Dopo l’acquata le nuvole pronte…

Dopo l'acquata le nuvole pronte
Foto di Gerd Altmann da Pixabay

Dopo l’acquata le nuvole pronte… Nella mia memoria, indelebile, la voce di mia madre che mi recita le poesie dell’infanzia, ognuna nella stagione appropriata. In questo modo si imparava qualcosa di bello, si rafforzava la memoria e si apprendeva anche a collegare i contenuti della poesia con le circostanze da cui derivavano e che continuavano ad accompagnarli. Sarà semplicismo quello che sto dicendo, ma quelle erano le fondamenta per poter apprezzare in seguito, all’età giusta, i valori della produzione letteraria.

L’apprendimento a memoria proseguiva per molto tempo: molte poesiole si imparavano a mente alle elementari, altre, anche molto lunghe, alle medie. Così, ad esempio, avveniva alle elementari per San Martino di Carducci o I Pastori di D’Annunzio (Settembre, andiamo. È tempo di migrare…), alle medie per le lunghissime Davanti San Guido o Il Passero Solitario, mentre L’Infinito o A Zacinto del Foscolo erano una passeggiata… Alle scuole superiori, poi, ci aspettavano lunghi brani della Divina Commedia.

Il fatto che si imparasse a memoria non toglieva niente allo sviluppo delle capacità di comprensione, anzi sono convinta che le rafforzasse fornendo loro un sostegno importante. Ma il processo iniziava da piccolissimi, con le filastrocche e le cantilene (come Stella stellina o Piovi piovicello…), e inziava a casa, non a scuola. Con le filastrocche, e poi con le poesie più semplici e simpatiche.

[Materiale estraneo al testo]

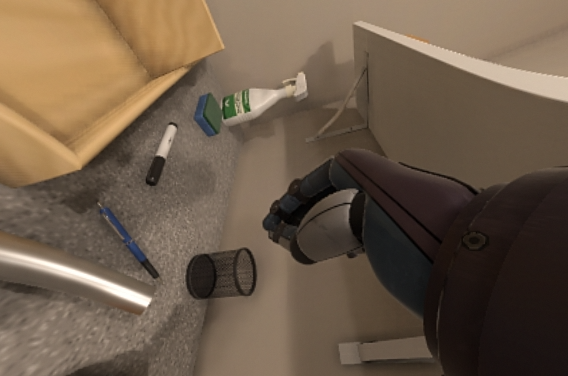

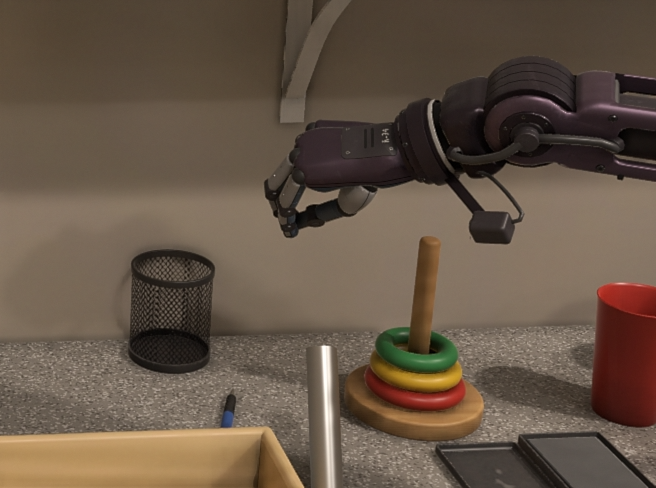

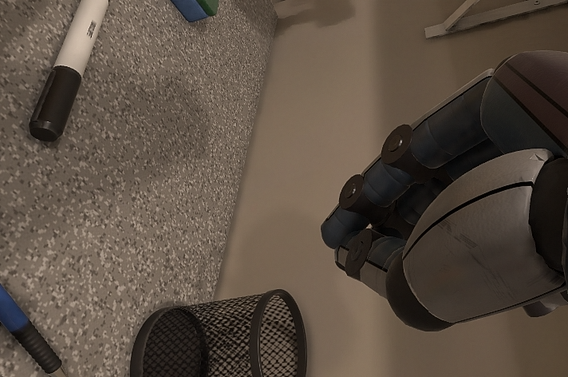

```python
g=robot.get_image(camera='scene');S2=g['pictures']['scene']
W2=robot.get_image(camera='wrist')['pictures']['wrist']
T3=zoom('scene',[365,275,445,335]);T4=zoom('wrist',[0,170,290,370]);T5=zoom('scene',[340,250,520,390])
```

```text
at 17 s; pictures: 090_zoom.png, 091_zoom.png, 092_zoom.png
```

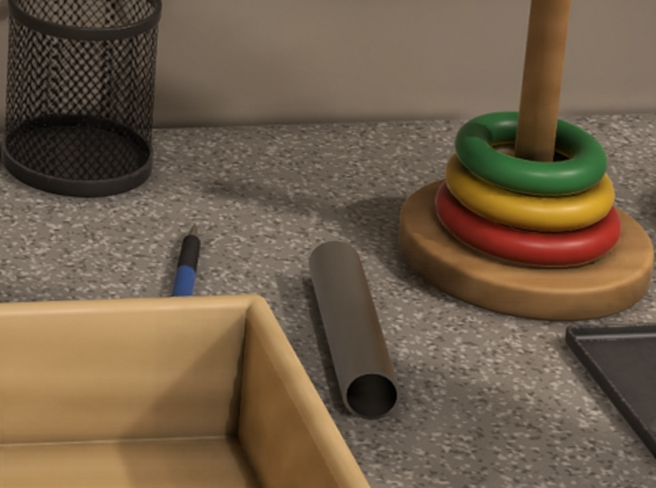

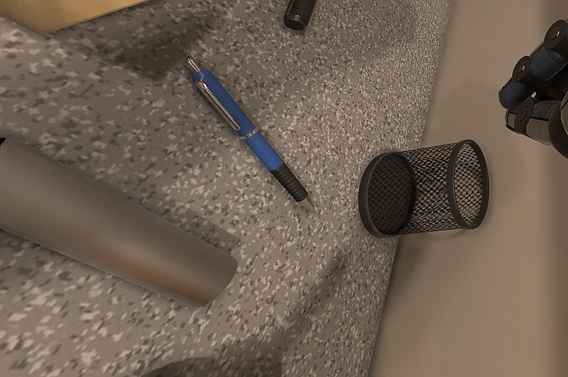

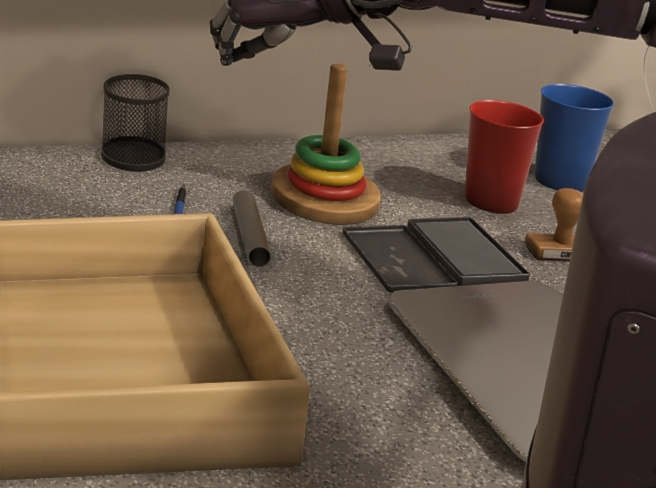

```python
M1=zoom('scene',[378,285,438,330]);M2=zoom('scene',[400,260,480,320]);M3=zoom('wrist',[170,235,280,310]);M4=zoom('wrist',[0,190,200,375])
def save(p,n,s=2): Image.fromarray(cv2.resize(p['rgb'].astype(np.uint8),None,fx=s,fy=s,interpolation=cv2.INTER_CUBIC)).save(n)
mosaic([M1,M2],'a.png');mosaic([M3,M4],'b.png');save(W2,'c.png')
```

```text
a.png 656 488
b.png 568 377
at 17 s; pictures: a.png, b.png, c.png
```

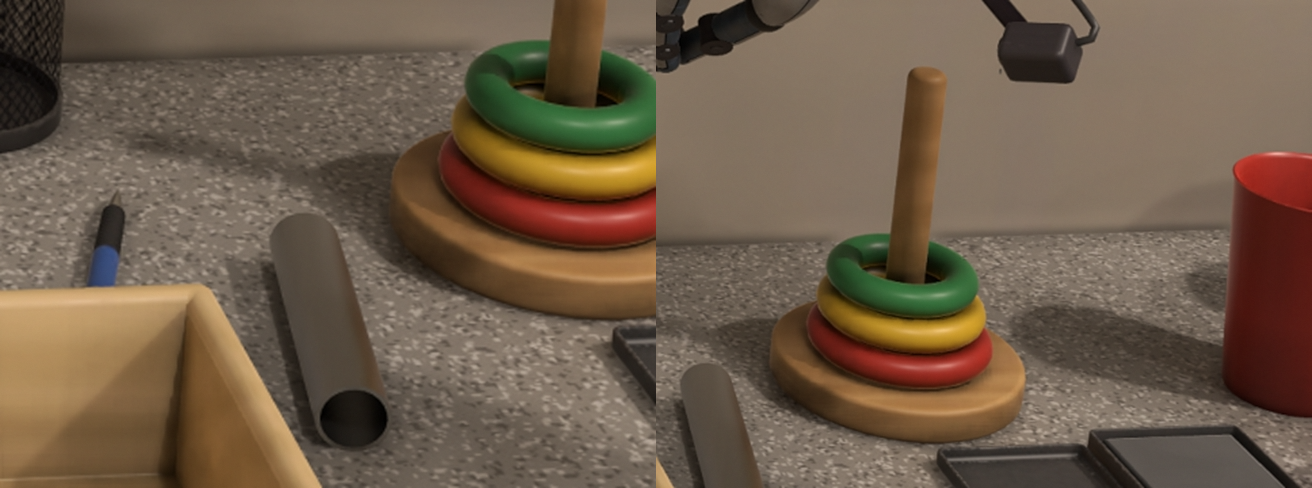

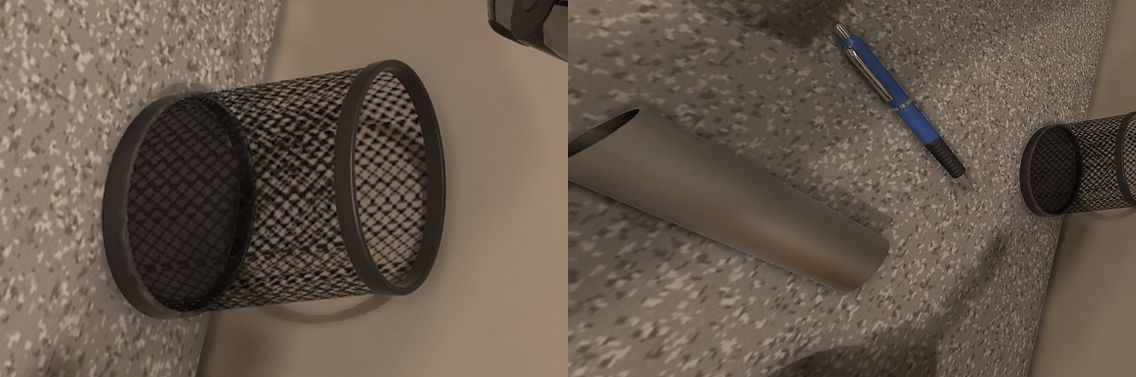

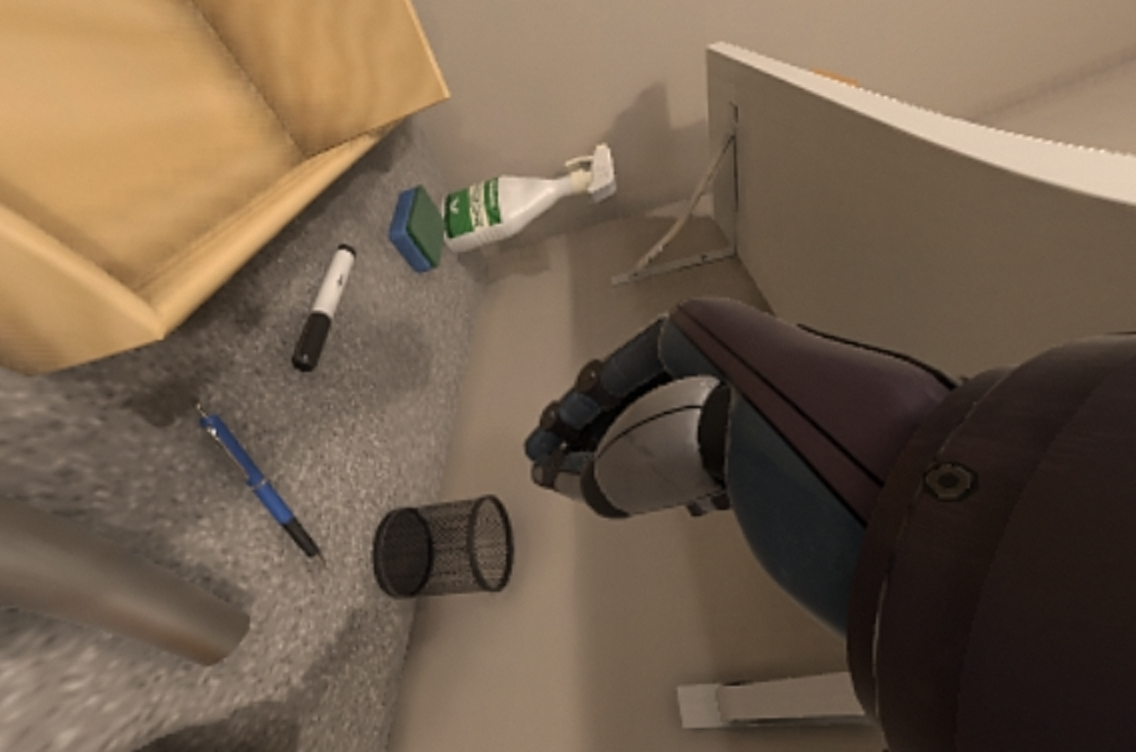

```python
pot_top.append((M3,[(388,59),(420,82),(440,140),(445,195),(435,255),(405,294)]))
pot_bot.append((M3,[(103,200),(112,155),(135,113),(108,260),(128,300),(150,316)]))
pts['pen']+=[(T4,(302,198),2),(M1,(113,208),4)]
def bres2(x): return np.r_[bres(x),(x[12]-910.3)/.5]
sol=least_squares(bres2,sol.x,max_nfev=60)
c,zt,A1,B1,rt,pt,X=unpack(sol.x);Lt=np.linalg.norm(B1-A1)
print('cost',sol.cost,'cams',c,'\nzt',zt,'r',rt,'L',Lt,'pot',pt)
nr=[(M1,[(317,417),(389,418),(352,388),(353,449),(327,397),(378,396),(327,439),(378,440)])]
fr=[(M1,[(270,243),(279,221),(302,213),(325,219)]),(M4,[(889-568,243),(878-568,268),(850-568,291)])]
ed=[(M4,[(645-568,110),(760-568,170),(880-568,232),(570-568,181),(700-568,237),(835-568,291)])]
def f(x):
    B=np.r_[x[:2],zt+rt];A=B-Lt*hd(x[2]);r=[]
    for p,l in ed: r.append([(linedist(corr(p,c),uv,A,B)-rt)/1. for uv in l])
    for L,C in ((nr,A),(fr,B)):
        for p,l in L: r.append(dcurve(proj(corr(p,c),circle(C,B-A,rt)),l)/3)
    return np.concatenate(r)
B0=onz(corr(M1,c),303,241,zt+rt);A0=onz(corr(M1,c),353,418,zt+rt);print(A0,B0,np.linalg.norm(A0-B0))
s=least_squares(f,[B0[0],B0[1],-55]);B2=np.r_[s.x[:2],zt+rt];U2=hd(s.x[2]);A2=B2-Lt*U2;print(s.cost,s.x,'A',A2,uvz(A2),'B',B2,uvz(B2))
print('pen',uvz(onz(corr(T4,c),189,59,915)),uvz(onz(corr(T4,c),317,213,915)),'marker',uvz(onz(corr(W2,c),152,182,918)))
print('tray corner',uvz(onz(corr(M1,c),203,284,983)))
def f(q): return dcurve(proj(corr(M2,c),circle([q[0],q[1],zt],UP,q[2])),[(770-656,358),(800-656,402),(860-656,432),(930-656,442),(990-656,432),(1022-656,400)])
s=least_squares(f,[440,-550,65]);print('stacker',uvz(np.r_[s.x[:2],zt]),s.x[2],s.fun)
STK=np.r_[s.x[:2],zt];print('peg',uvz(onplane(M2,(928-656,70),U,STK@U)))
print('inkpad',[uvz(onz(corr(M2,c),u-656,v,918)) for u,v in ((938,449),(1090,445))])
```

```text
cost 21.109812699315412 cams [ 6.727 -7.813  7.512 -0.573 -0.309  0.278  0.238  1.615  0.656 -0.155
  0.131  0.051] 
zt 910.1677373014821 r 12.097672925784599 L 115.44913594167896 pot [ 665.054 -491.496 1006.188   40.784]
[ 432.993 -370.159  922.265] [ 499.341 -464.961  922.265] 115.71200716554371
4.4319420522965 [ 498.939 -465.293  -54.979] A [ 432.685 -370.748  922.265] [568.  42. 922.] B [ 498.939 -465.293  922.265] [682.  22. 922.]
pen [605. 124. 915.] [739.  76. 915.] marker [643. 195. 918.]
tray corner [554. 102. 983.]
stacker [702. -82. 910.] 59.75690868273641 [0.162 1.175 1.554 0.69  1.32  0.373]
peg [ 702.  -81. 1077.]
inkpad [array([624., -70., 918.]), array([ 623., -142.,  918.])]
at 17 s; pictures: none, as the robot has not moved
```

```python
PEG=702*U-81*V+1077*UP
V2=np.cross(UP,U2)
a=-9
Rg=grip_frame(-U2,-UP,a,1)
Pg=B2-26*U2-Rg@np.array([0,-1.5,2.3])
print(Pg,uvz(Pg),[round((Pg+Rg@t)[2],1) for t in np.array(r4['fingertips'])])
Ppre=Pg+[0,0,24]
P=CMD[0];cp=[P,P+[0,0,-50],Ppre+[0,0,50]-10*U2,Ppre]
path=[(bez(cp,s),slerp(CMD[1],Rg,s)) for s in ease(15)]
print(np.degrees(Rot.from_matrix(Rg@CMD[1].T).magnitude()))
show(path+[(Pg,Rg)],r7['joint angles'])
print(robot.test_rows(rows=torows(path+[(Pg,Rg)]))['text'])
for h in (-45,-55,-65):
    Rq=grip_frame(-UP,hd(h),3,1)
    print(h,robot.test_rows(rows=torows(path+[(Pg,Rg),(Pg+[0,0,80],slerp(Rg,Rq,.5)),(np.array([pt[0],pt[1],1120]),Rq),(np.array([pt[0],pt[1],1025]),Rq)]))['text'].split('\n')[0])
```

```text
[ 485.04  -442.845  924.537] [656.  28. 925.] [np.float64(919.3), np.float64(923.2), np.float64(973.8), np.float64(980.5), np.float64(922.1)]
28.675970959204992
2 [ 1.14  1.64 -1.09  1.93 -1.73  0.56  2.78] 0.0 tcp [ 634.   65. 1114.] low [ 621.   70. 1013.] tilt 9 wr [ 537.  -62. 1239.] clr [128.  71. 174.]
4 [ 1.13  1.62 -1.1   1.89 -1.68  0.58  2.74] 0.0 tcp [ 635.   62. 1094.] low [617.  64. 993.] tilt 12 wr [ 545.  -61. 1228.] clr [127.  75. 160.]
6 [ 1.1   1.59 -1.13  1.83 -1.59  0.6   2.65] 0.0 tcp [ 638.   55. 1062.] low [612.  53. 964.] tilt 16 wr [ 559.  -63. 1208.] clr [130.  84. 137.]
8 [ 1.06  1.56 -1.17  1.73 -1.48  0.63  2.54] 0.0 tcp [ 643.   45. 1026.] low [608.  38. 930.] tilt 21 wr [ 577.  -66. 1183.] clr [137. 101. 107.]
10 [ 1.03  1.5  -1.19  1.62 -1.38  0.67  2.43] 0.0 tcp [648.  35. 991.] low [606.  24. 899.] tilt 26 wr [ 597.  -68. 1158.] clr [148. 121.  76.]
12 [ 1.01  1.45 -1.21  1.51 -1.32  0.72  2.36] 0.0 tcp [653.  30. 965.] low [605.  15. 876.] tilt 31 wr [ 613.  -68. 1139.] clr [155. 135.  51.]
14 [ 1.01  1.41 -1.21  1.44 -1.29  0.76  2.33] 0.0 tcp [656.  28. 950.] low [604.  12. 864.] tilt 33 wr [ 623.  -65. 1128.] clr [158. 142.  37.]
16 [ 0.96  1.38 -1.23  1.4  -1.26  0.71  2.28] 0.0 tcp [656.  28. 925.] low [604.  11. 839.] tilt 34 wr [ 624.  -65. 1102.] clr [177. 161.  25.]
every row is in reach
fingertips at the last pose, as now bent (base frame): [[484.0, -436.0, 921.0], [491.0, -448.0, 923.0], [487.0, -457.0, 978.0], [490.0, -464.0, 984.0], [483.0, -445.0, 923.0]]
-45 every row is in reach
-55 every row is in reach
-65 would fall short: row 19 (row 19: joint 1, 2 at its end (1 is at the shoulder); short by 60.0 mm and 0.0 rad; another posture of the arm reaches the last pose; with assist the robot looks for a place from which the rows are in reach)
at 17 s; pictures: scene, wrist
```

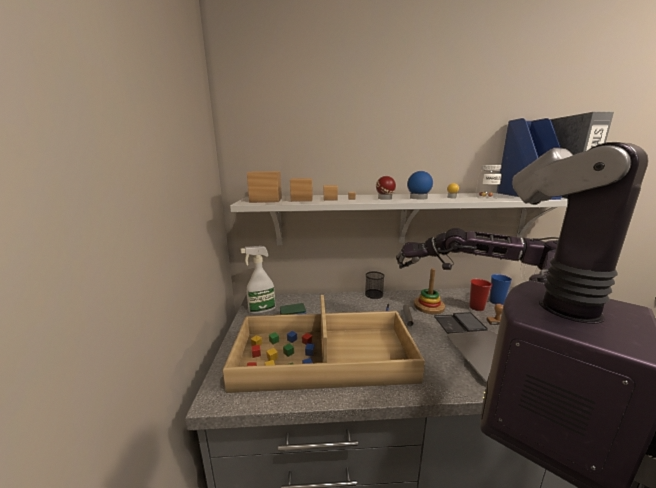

Come questa.

Piccola nuvola di primavera (Ugo Betti)

«Dopo l’acquata, le nuvole pronte,
pigliano il volo, scavalcano il monte.
Or con la gonna di velo sottile,
la più pigra s’impiglia al campanile.

“Lasciami, con codesta banderuola;
mi strappi tutta, son rimasta sola!”.
Ma il campanaro senza discrezione
le risponde col campanone!

Che sobbalzo, che sgomento!
Per fortuna c’ra il vento
che con tutta galanteria
la piglia e se la porta via.

La porta a spasso lieve lieve
sul torrente, sulla pieve:
tutto il mondo le fa vedere,
tetti rossi, maggesi nere…

E che brillio di vetri e foglie!
Quanti bambini lungo il rio!
Quante vecchie sulle soglie!
Che festa, che chiacchierio!

Bimbi e rondini a strillare,
e bucati a salutare,
e ragazze alla finestra
ed il poeta a stillarsi la testa!

O primavera, uccelletto fuggitivo,
tu canti, io scrivo».

Dopo l’acquata le nuvole pronte…

Mi era particolarmente simpatica questa poesiola che adesso posso giudicare puerile, ma che quando ero piccola si prestava a farmi immedesimare nella protagonista, una nuvola piccina, imbranata e rimasta sola, e pure vessata da un campanaro zoticone. Per fortuna c’era il vento… La giusta miscela di realismo e di fantasia donava al piccolo ascoltatore uno sguardo incantato sul mondo reale, insegnandogli anche una certa dose di ottimismo nell’affrontare i problemi della vita. Francamente, io mi fermavo alle maggesi, cercando di capire cosa fossero (per la cronaca: sono terreni tenuti a riposo e trattati per la futura semina), e il resto non l’ho mai memorizzato, tanto poco mi interessavano i tormenti interiori dei poeti. Ma quanto mi piaceva la prima parte della poesia!